Suppose $f$ is an infinitely differentiable function on $\R$ such that, for any fixed $a, there is a constant $C$ (possibly dependent on $a,b$) such that for all nonnegative integers $n$, we have:

$|f^{(n)}(t)| \le C \ \forall t \in [a,b]$

Then, $f$ is a globally analytic function: the Taylor series of $f$ about any point in $\R$ converges to $f$. In particular, the Taylor series of $f$ about 0 converges to $f$.

## Facts used

1. Max-estimate version of Lagrange formula

## Examples

The functions $\exp, \sin, \cos$ all fit this description.

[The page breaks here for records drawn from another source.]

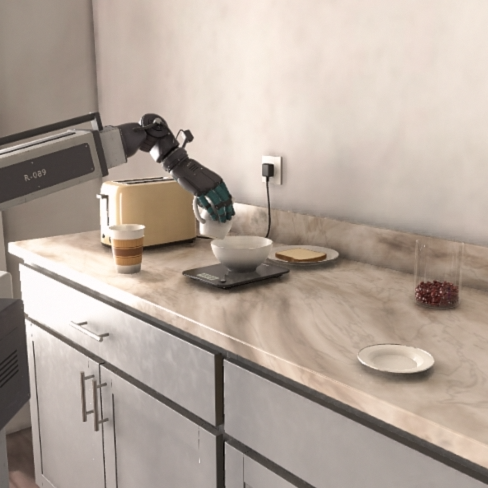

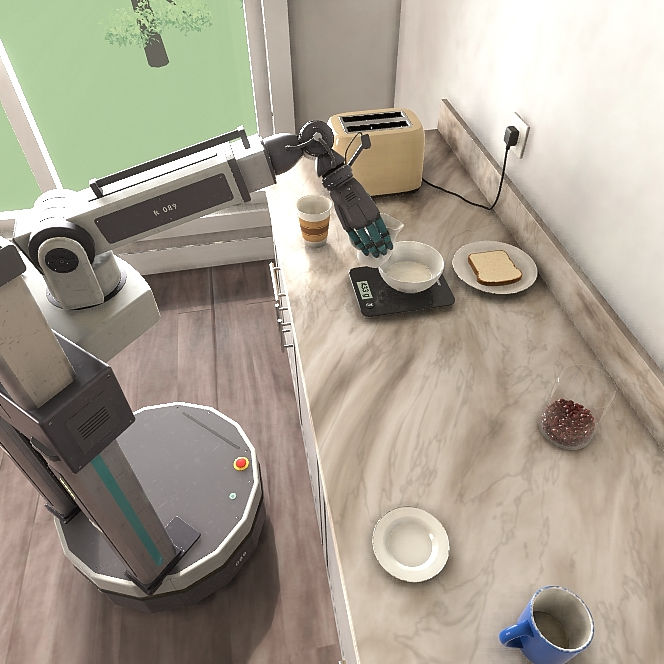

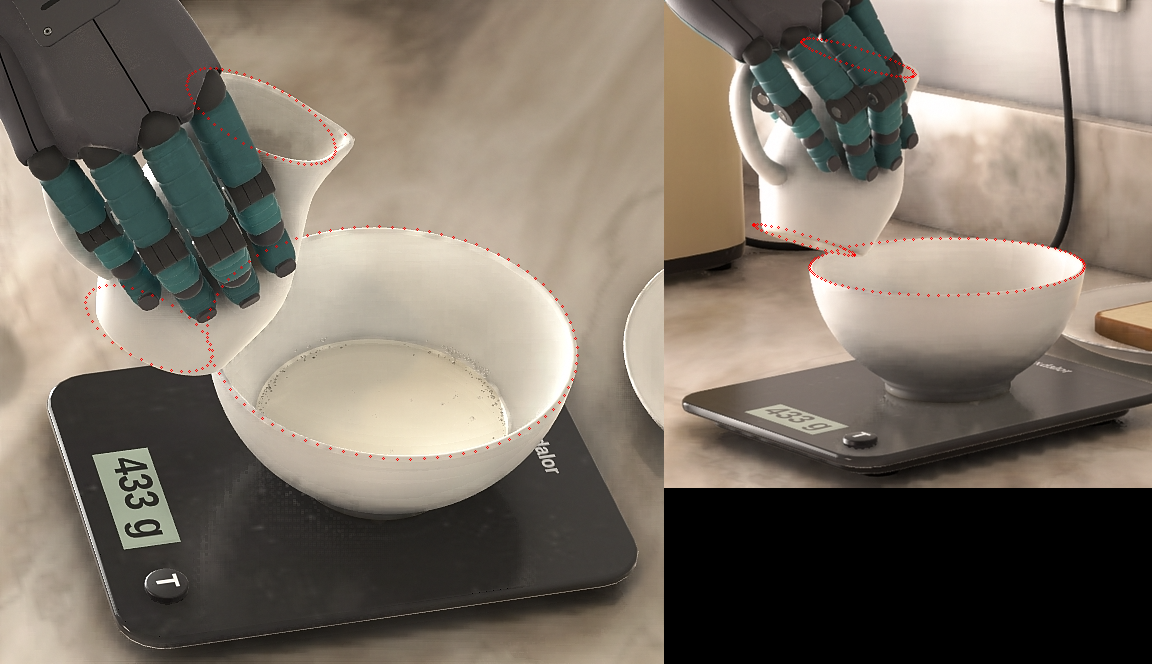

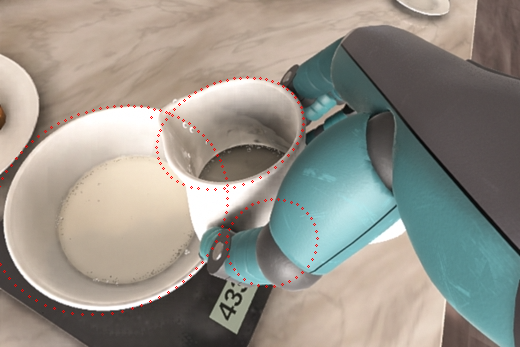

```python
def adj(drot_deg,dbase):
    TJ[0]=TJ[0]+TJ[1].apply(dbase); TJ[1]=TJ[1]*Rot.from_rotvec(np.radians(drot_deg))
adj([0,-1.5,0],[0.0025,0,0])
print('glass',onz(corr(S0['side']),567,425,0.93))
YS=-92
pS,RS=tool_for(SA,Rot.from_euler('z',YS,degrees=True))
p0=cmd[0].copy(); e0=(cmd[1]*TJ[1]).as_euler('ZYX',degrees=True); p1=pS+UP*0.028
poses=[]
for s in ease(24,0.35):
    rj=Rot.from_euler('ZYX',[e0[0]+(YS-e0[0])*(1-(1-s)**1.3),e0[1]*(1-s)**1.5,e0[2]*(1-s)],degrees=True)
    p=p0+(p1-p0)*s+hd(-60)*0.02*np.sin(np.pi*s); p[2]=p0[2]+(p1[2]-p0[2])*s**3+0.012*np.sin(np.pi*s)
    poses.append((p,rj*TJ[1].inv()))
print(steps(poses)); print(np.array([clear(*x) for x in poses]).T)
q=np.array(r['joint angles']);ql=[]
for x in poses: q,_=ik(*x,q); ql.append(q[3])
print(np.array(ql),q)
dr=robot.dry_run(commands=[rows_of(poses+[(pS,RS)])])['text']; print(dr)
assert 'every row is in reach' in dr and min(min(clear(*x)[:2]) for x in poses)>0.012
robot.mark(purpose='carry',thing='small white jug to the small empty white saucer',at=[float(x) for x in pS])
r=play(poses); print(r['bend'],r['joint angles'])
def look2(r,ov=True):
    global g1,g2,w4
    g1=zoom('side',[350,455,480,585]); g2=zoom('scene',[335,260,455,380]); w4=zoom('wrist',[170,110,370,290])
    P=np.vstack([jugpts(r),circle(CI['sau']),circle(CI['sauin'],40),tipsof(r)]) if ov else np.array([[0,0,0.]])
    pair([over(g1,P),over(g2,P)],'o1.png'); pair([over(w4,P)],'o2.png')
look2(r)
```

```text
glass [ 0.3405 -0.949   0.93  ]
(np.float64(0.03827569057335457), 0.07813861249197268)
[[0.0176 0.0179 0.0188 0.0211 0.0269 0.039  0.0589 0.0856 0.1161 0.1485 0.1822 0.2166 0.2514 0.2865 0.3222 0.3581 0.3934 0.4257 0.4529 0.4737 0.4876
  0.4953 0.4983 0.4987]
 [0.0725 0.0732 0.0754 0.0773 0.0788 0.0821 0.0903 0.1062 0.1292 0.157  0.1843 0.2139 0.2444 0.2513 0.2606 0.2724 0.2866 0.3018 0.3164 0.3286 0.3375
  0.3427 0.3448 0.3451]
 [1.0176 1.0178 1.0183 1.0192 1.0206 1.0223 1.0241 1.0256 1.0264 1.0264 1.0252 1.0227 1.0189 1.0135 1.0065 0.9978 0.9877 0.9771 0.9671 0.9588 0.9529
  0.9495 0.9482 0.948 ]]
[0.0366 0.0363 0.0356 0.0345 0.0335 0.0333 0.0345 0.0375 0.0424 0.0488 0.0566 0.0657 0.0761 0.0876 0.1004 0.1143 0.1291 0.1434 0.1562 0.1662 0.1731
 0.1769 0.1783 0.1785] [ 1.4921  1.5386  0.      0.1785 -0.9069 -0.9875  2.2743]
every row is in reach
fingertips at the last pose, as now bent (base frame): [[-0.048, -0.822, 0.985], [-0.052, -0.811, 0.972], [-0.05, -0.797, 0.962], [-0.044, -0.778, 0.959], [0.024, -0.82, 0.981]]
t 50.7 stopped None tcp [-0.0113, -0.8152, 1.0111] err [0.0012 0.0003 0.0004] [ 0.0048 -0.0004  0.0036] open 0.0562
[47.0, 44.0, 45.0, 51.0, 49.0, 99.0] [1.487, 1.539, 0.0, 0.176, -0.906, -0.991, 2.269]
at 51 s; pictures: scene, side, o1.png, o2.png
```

If $f = \exp$, we know that each of the derivatives equals $\exp$, so $f^{(n)}(t) = f(t)$ for all $t \in [a,b]$. Since $\exp$ is continuous, it is bounded on the closed interval $[a,b]$, and the upper bound for $\exp$ thus serves as a uniform bound for all its derivatives. (In fact, since $f$ is increasing, we can explicitly take $C = \exp(b)$).

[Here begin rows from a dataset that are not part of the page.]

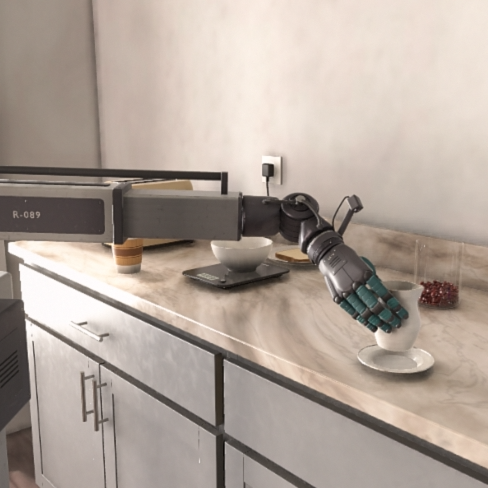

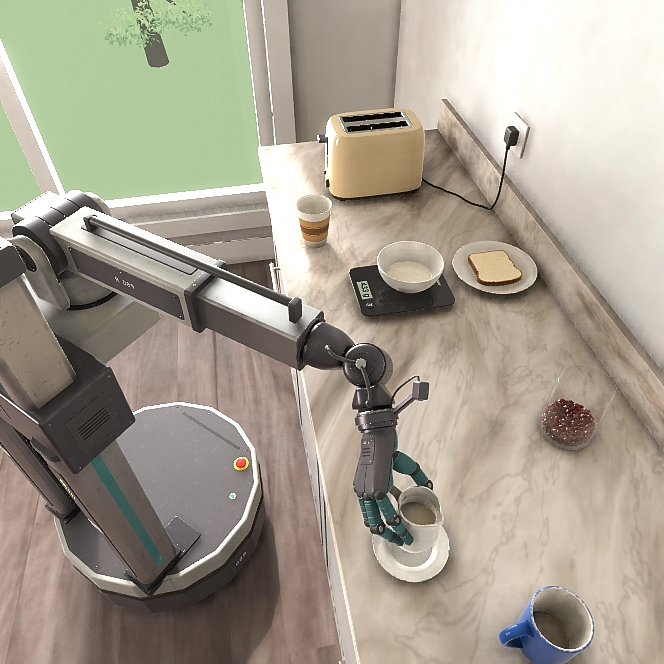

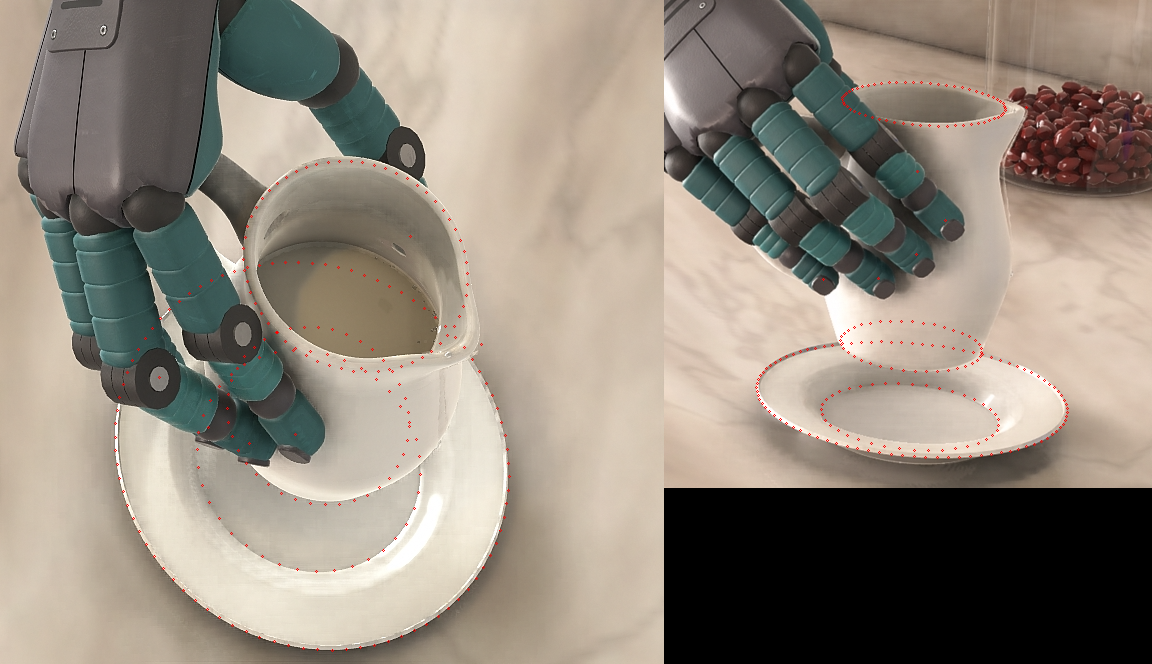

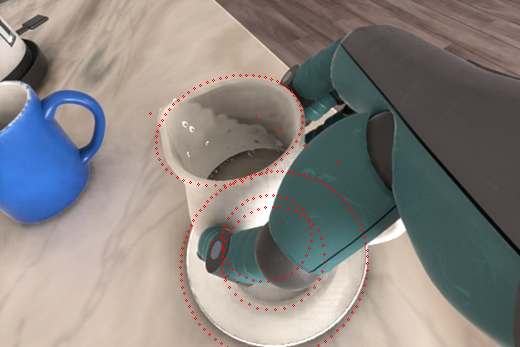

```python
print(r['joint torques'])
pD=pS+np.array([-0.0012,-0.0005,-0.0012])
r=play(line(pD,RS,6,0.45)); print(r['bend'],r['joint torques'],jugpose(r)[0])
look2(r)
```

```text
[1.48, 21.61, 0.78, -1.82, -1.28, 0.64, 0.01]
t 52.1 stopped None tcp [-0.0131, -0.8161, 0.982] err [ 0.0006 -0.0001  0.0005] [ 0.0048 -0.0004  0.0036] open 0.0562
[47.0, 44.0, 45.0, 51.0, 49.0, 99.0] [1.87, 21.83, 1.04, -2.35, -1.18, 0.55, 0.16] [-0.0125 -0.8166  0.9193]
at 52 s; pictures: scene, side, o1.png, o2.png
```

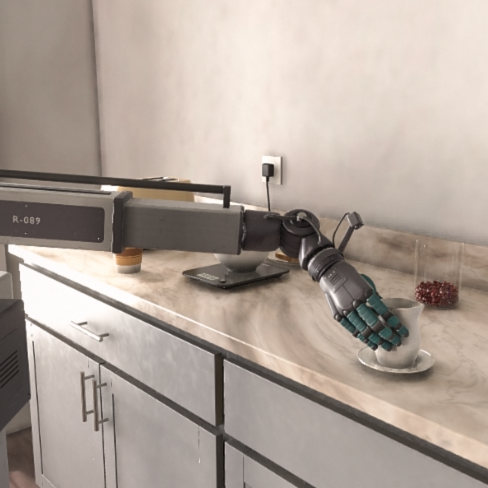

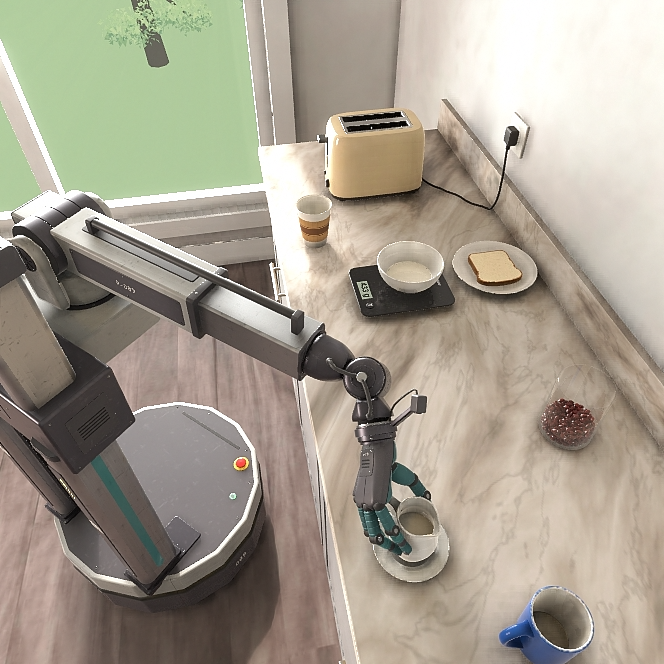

For $f = \sin$ or $f = \cos$, we know that all the derivatives are $\pm \sin$ or $\pm \cos$, so their magnitude is at most 1. Thus, we can take $C = 1$.

## Proof

Given: $f$ is an infinitely differentiable function on $\R$ such that, for any fixed $a,b \in \R$, there is a constant $C$ (possibly dependent on $a,b$) such that for all nonnegative integers $n$, we have:

$|f^{(n)}(t)| \le C \ \forall t \in [a,b]$

A point $x_0 \in \R$ and a point $x \in \R$.

To prove: The Taylor series of $f$ at $x_0$, evaluated at $x$, converges to $f(x)$.

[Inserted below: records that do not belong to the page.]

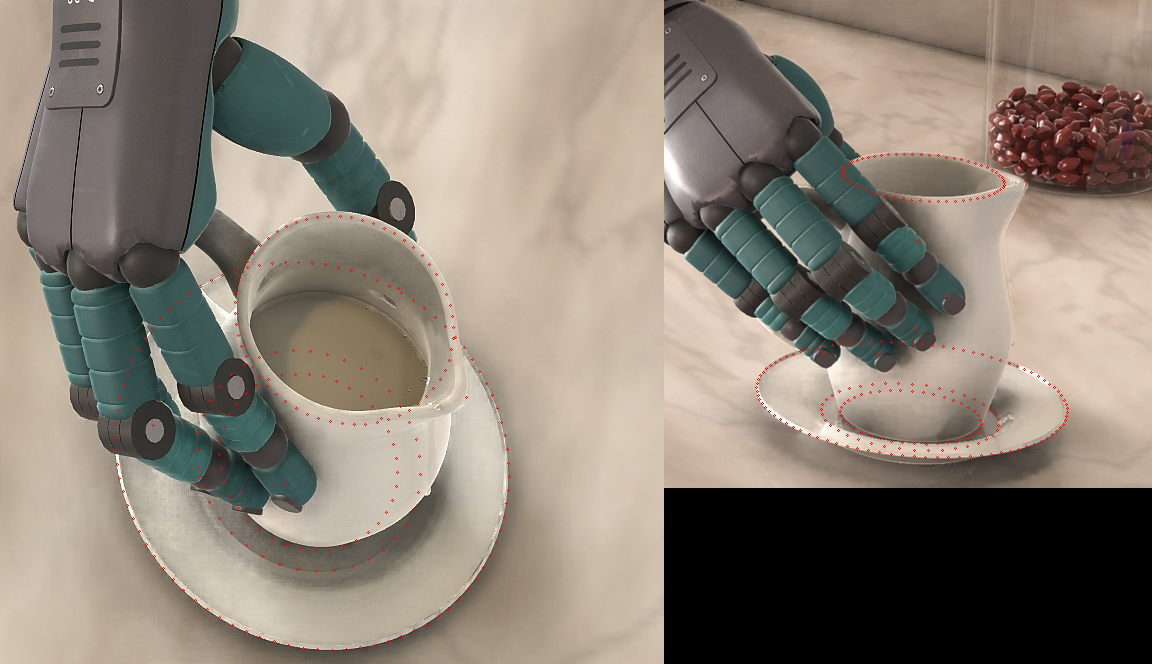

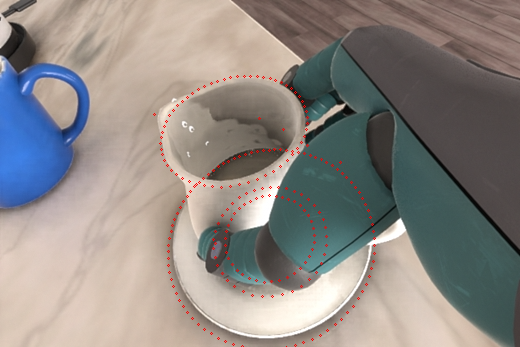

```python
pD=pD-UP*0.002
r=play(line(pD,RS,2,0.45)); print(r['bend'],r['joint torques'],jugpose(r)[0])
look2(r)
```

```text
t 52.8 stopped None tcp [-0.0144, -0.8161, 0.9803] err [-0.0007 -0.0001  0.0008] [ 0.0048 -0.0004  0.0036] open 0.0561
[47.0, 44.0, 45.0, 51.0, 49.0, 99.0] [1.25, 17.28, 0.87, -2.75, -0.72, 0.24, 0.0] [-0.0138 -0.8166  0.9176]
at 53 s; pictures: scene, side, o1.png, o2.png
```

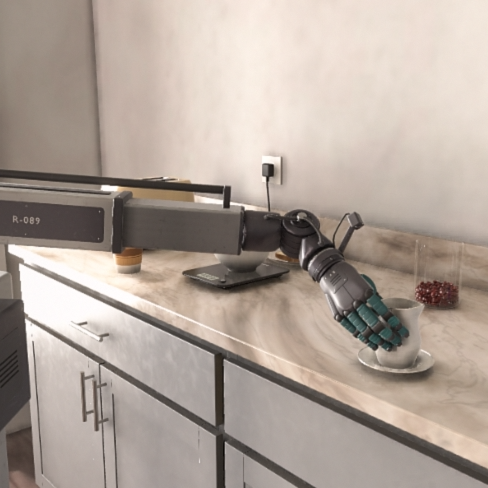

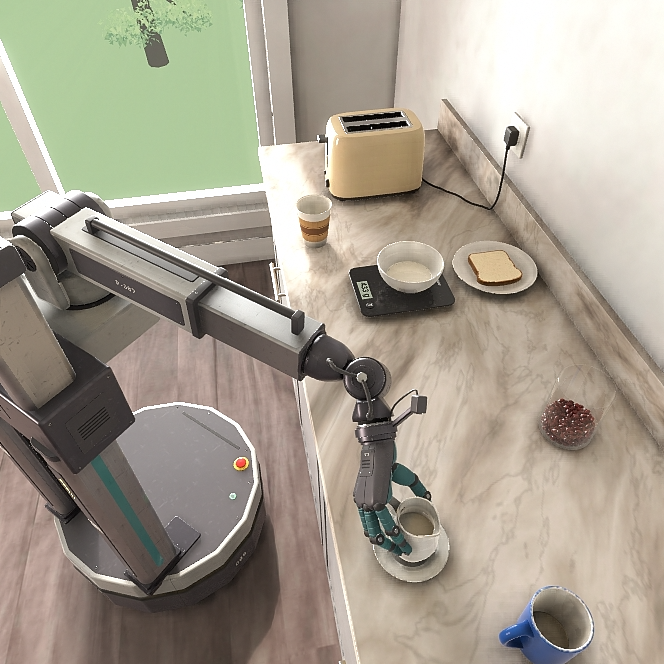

Proof: Note that if $x_0 = x$, there is nothing to prove, so we consider the case $x \ne x_0$.

In order to show this, it suffices to show that $\lim_{n \to \infty} P_n(f;x_0)(x) = f(x)$ where $P_n(f;x_0)(x)$ denotes the $n^{th}$ Taylor polynomial of $f$ at $x_0$, evaluated at $x$.

This in turn is equivalent to showing that the remainder approaches zero:

'Want to show: $\lim_{n \to \infty} R_n(f;x_0)(x) = 0$

where $R_n(f;x_0)(x) = f(x) - P_n(f;x_0)(x)$.

Proof of what we want to show: By Fact (1), we have that:

$|R_n(f;x_0)(x)| \le \left(\max_{t \in J} |f^{(n+1)}(t)|\right) \frac{|x - x_0|^{n+1}}{(n + 1)!}$

where $J$ is the interval joining $x_0$ to $x$. Let $a = \min \{ x,x_0 \}$ and $b = \max \{ x, x_0 \}$. The interval $J$ is the interval $[a,b]$.

Now, from the given data, there exists $C$, dependent on $x$ and $x_0$ but not on $n$, such that:

$\max_{t \in J} |f^{(n+1)}(t)| \le C \ \forall \ n$

Plugging this in, we get that:

$|R_n(f;x_0)(x)| \le C \frac{|x - x_0|^{n+1}}{(n + 1)!}$

Now taking the limit as $n \to \infty$, we get:

$\lim_{n \to \infty} |R_n(f;x_0)(x)| \le C \lim_{n \to \infty} \frac{|x - x_0|^{n+1}}{(n + 1)!}$

Since exponentials grow faster than power functions, the expression under the limit goes to zero, so we are left with a right side of zero, hence the left side limit is zero, and we are done.